Fifty Shades of Shady: Copyright Piracy, Copyright Trolls, and the Bellwether Porn Trial
If you've ve been living under a rock, Fifty Shades of Grey was the latest world craze in the Female friendly pulp romance novel after the Twilight phenomenon. Twilight's hook was a romantic vampire, leading to a world Vampire craze. German to this blog is that in this craze the romantic protagonist is not a vampire, but a sex-obsessed but romantic and loveable S & M addict (Sadomasochism). Apparently the book was so irresistable that new Fifty Shaeds book have flown off shelves and suddenly vidoes with explicit sexual content, notable S&M video with pulp plot and intimate explicit sex scenes aimed at women, has become somewhat legitimate. Rumors of a baby boom and other signs of world peace have flared up, including a new market for what is commonly called porn. Many men have never touched the book but thanked a higher power for seemingly universal consumption of this, uh, novel. In fact it is likely this phenomenon that spurred said blogger's interest and the approval to write it.

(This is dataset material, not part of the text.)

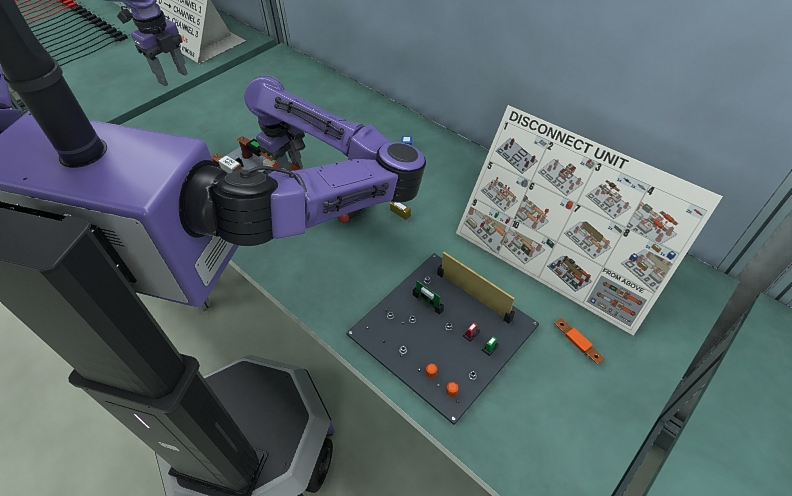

THE COPYRIGHT LAW ON SEXUALLY EXPLICIT MATERIAL
CNBC
recently published an interesting series of articles about the adult internet
and film business. It seems speculative (virtually none of the business
involves public corporations) but it estimated this loose confederation of
studios and websites as a $14 billion industry. A brief look at the dockets
shows powerhouse Biglaw firms, with the whitest of white shoe reputations
representing the megaproducers in big money cases. However, there is paltry
writing in the Biglaw blogosphere about piracy of adult video, which involves
smaller high volume instances of stealing by mostly individuals.
The reality
is that the volume is so high in the aggregate that piracy overwhelms the
business, and Biglaw cannot make money off of it. So they must look elsewhere.

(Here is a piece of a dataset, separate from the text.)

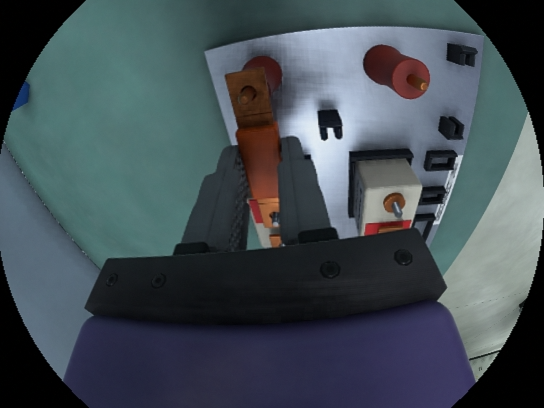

Since the adult industry is embattled in the first place, it would behoove it
to hire lawyers and inform them to hew carefully to a strategic plan that
carefully protects their reputation. Many lawyers either don't know or aren't
mature enough to do that on their own.
THE ADULT
EMPIRE STRIKES BACK AND GETS A LEGAL AND PR BACKLASH
Forbes published an article highlighting the feats of an apparently proud attorney who allegedly self -describes as a "copyright troll" proclaiming that he has made millions writing these letters and gobbling up settlement money. Recently, the same lawyer was sued for "extortion" tactics in Liuxia Wong v. Hard Drive Productions, Inc. 4:12-cv-00469 (N.D. Cal. filed Jan. 30, 2012). The case has already settled.

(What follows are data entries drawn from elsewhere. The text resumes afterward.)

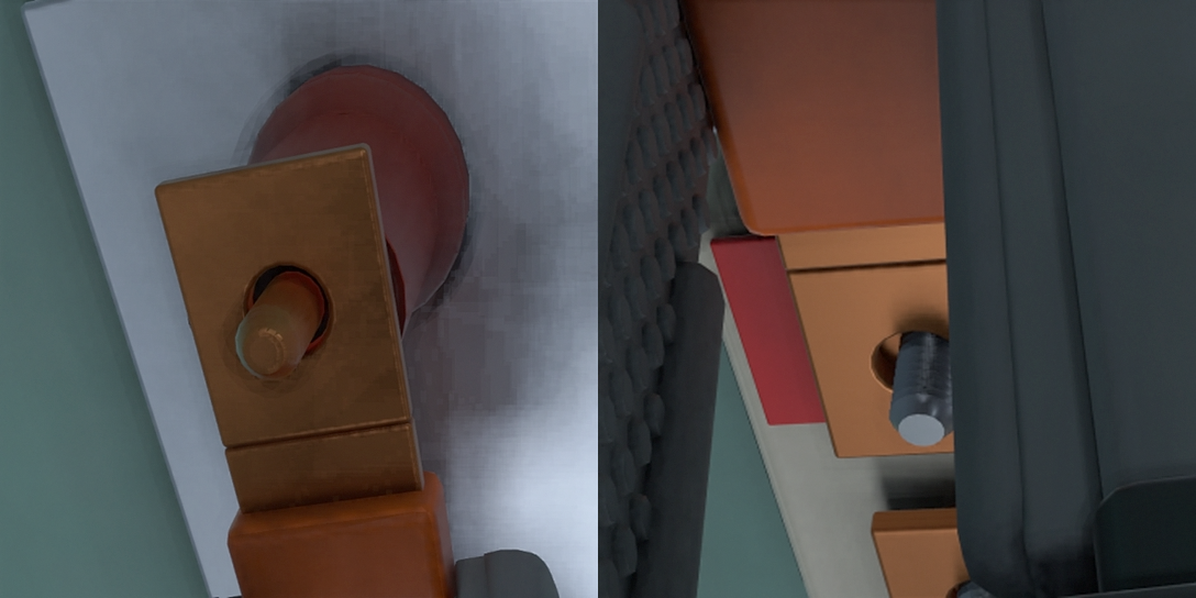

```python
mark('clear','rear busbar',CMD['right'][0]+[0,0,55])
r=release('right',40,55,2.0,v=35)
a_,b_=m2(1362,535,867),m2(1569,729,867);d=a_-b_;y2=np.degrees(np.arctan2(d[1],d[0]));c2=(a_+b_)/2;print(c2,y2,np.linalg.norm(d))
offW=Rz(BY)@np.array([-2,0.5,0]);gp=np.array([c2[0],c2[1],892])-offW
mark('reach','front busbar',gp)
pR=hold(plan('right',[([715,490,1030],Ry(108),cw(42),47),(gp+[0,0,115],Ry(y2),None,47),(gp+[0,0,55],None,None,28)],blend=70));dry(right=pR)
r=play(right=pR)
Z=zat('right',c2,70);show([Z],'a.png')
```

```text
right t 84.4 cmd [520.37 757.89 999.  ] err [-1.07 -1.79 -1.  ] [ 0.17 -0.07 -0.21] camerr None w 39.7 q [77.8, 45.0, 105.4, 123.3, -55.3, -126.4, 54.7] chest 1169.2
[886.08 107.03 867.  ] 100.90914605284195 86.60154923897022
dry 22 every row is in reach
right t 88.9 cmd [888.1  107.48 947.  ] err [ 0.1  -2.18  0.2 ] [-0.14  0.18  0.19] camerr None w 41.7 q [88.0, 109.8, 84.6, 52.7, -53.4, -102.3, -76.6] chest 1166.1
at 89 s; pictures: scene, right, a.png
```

More ominously, judges have angrily thrown out such piracy lawsuits, swayed by concern that little effort has been done to ethically do the footwork necessary to weed out innocent victims of Wi-Fi trespass or hacking from the overwhelmingly guilty horde of young males committing piracy. See “A new record: 9,729 P2P porn pushers sued at once” (http://arstechnica.com/tech-policy/2010/11/a-new-record-9729-p2p-porn-pushers-sued-at-once/). Supposedly, in one instance, a particular anti-piracy lawyer filed 200,000 lawsuits against Bittorrent users. These chickens are coming to roost, however, as a judge for the District Court for the Eastern District of Pennsylvania ordered a bellwether trial to fight such cases in 2013. Forty-eight of the cases referred to the judge were named either Malibu Media, Inc. v. John Does or Patrick Collins, Inc. v. John Does. The judge selected five of the defendants for the bellwether trial, which will be going forward soon. This trial will set a huge precedent for the winner: either the adult industry or the free information supporters.
HOW THE
ADULT INDUSTRY CAN DO THIS THE RIGHT WAY EVEN IF THEY LOSE THE TRIAL
Moreover, although the case law is sparse, I know in Georgia that the Computer Fraud statute may be applicable for the trespass to wifi, although I have not researched it yet and am at the moment just throwing it out there. Computer Trespass is part of the law and there is a private right of action. I am not sure fully its application in this scenario but it could be an idea to find out who the trespasser is and they could well be liable to indemnify the IP address holder. And voila, no scamming old ladies, no harassment, no black eye. I have a lot of following up to do on this and will update as I learn more.
Now, doing
the right thing in all these instances makes the cases less profitable for the
company and their lawyers. What the industry could do, in that case, is hire
outside counsel under the old way of doing things. Instead of paying a cut of
the winnings, pay the lawyer a retainer for a set amount of hours and cases
filed that allows the lawyer to do right by their reputation. They can file a
specified volume of cases with the ability to prosecute them the right way—a
way that will not anger judges, the media, or alleged perpetrators. The lawyers
can still make money and do the right thing.
The industry needs to learn that slow, steady, and not “shady” wins the race on the balance sheet and in the court of public opinion. And for their sake, hopefully the next craze isn't back to vampires or on to robots.